Однажды она не выдержала и заорала:
– Я убила их обоих! Я загнала их в ловушку, чтобы они сцепились между собой! Мне нужна была власть над ними! Я сделала это специально, а от тебя не было никакого проку! Поэтому ты тоже виноват!
Он бормотал что-то, начиная испытывать беспокойство. Наверное, он понимал, что вскоре разыграется шторм, такой же, как тот, который приходил в бассейн через горы Геллеспонт. Она засмеялась и дала ему пощечину, а когда он попятился, сильно толкнула его.
– Давай, трус, защищайся! – кричала она, пока он не убежал на балкон и держал дверь закрытой, упершись в нее пяткой.
Он отвернулся от нее, смотрел на деревья и изрыгал проклятия на французском, пока она яростно колотила в дверь. Наконец она разбила оконное стекло, и осколки градом посыпалось у него за спиной, он рванул дверь на себя, все еще глухо ругаясь по-французски, а она вытолкала его вон.

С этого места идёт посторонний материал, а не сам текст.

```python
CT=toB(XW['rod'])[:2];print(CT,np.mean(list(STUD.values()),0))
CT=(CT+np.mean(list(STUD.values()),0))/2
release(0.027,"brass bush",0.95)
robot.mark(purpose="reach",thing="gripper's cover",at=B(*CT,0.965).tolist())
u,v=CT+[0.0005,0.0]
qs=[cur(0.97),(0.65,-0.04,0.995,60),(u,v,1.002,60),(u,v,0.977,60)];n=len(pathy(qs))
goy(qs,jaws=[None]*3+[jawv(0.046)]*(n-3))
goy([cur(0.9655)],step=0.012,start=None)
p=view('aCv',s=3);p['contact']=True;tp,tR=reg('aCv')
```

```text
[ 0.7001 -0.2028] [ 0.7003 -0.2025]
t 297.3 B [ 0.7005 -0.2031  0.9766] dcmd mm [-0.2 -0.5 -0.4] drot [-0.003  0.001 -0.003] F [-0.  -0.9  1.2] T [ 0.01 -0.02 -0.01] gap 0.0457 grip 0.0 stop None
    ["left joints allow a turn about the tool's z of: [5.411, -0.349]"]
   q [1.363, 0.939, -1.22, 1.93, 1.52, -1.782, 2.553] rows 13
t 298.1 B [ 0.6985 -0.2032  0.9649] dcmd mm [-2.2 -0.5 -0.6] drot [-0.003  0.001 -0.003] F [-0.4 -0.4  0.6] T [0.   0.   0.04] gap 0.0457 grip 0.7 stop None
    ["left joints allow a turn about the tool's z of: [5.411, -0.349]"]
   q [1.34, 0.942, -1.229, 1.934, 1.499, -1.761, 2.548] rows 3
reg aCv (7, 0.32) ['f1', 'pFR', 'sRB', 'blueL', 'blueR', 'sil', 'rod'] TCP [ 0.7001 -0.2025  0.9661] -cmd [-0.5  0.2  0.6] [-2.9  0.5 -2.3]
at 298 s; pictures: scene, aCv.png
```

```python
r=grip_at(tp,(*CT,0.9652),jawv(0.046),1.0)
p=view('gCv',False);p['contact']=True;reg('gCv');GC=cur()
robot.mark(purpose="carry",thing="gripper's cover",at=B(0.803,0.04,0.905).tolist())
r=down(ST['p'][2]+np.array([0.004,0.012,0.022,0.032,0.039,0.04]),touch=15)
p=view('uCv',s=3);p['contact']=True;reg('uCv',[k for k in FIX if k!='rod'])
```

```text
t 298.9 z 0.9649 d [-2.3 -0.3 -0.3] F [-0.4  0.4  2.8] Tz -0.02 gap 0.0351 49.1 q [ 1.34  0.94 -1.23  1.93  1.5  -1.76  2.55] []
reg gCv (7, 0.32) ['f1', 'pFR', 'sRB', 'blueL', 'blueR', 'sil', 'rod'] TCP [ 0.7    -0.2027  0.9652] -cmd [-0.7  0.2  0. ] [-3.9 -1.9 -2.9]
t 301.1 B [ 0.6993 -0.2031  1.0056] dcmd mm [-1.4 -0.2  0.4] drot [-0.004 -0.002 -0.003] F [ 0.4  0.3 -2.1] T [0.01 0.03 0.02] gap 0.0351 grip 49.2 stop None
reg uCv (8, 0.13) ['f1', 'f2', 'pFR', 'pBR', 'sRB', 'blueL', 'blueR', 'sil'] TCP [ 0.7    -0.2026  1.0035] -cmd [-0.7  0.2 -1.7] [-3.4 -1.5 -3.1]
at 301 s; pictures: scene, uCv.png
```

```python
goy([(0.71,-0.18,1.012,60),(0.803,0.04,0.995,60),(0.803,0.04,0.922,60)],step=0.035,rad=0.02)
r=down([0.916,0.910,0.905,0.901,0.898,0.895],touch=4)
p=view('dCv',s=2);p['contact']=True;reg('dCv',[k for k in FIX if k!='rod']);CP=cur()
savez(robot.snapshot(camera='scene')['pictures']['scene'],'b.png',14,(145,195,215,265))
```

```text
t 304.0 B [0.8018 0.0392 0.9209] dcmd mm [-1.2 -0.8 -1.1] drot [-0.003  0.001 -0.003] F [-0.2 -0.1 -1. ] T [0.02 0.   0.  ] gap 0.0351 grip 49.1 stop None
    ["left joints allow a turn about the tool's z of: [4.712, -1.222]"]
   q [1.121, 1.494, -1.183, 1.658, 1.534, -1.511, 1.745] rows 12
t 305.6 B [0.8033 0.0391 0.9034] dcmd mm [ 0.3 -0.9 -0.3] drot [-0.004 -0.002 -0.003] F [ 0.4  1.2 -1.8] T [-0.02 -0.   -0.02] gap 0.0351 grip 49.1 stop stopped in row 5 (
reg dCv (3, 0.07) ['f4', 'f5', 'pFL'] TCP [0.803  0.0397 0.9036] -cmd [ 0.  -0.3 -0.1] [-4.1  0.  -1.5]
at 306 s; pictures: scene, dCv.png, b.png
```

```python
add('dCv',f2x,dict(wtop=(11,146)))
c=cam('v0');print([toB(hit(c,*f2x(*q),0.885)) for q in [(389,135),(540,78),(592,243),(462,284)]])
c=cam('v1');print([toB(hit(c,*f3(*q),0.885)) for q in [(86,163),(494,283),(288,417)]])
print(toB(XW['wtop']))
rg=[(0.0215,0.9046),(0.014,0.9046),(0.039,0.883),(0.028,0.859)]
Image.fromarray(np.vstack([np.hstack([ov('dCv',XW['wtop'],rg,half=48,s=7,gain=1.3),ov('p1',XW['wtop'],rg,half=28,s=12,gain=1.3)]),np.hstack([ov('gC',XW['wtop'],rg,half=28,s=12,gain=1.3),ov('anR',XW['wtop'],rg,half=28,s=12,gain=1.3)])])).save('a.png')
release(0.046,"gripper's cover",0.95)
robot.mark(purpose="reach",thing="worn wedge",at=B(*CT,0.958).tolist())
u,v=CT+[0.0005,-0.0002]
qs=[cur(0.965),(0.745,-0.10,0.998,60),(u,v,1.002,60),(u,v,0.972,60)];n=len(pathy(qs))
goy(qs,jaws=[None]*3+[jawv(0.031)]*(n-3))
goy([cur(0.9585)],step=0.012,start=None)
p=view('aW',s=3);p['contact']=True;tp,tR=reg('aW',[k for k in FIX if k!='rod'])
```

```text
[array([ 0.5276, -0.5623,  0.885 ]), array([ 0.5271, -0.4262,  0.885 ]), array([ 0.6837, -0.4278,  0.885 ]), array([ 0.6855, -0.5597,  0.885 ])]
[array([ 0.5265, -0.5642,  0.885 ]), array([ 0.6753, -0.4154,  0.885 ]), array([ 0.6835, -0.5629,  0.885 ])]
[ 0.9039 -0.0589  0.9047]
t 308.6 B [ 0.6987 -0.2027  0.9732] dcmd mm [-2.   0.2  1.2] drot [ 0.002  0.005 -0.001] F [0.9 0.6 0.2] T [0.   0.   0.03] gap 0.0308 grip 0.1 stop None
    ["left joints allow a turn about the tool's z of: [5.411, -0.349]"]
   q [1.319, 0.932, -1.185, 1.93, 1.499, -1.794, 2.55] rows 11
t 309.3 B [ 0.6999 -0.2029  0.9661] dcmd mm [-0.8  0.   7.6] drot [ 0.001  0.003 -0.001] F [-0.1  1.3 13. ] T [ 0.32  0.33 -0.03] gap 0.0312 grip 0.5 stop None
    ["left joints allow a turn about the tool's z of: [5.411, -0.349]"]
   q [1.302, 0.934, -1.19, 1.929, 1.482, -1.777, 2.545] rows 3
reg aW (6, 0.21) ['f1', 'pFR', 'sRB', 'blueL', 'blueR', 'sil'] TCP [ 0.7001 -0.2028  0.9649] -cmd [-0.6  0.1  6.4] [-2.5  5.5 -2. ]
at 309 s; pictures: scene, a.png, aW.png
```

Но обычно он просто ждал, когда она устанет и разрыдается, и тогда он начинал говорить с ней по-английски, что означало вернувшееся к нему спокойствие. А чуть позже, со слегка раздраженным видом, он начинал очередную терапевтическую сессию.
– Смотри, – пояснял он, – мы все тогда находились под огромным давлением, осознавали мы это или нет. Мы оказались, если можно так выразиться, в искусственной и очень опасной ситуации. Имелись сотни вариантов, при которых мы все могли погибнуть. Мы должны были добиться успеха. Некоторые из нас справлялись с напряжением лучше прочих. Я справлялся не так уж хорошо, как и ты. Но мы уцелели. И давление никуда не делось, что-то поменялось, но что-то осталось прежним. Но, если хочешь знать мое мнение, сейчас мы справляемся лучше. По большей части.
Затем он выходил из дома, сидел в кафе у обрыва и час или два нянчил рюмку с бальзамом из черной смородины, рисовал на планшете силуэты лиц, едкие карикатуры, которые стирал тотчас по завершении. Иногда Майя присоединялась к нему и угрюмо сидела рядом с рюмкой водки в руке. Как бы объяснить ему, что иногда ей и впрямь помогала терапия и она снова начинала чувствовать подъем? Какие слова найти, чтобы не получить в ответ слабое сардоническое пожатие плечами, унылое и подавленное?
Хотя он все и так знал. И прощал.
– Ты любила их обоих, – говорил он, – но по-разному. Но тебе в них кое-что не нравилось. Но, что бы ты ни делала, ты не можешь нести ответственности за их поступки. Это был их выбор, ты являлась лишь фактором.
Ей становилось легче, когда она слышала это. И она продолжала сражаться. Все будет хорошо. Ей станет легче на пару недель или, по крайней мере, на несколько дней. Прошлое было истрепано, продырявлено. В ее голове трепыхался разрозненный набор образов, но в конце концов она забудет те годы навсегда. Хотя самые прочные воспоминания наверняка останутся, потому что они скреплены болью и раскаянием. Чтобы забыть их, понадобится больше времени, даже если они так разрушительны, болезненны и столь бесполезны. Да! Они бесполезны.
Лучше сосредоточиться на настоящем.
Думая об этом как-то раз днем, она долго смотрела на фото юного Фрэнка у раковины. Ей казалось, что надо снять и выбросить его снимок. Убийца. Надо сосредоточиться на настоящем. Но ведь у нее тоже руки в крови. Именно она и подтолкнула Фрэнка к убийству. Если кто-нибудь кого-нибудь вообще к чему-то подталкивает. В любом случае они стали соучастниками. Поразмышляв еще немного, она решила не трогать фото.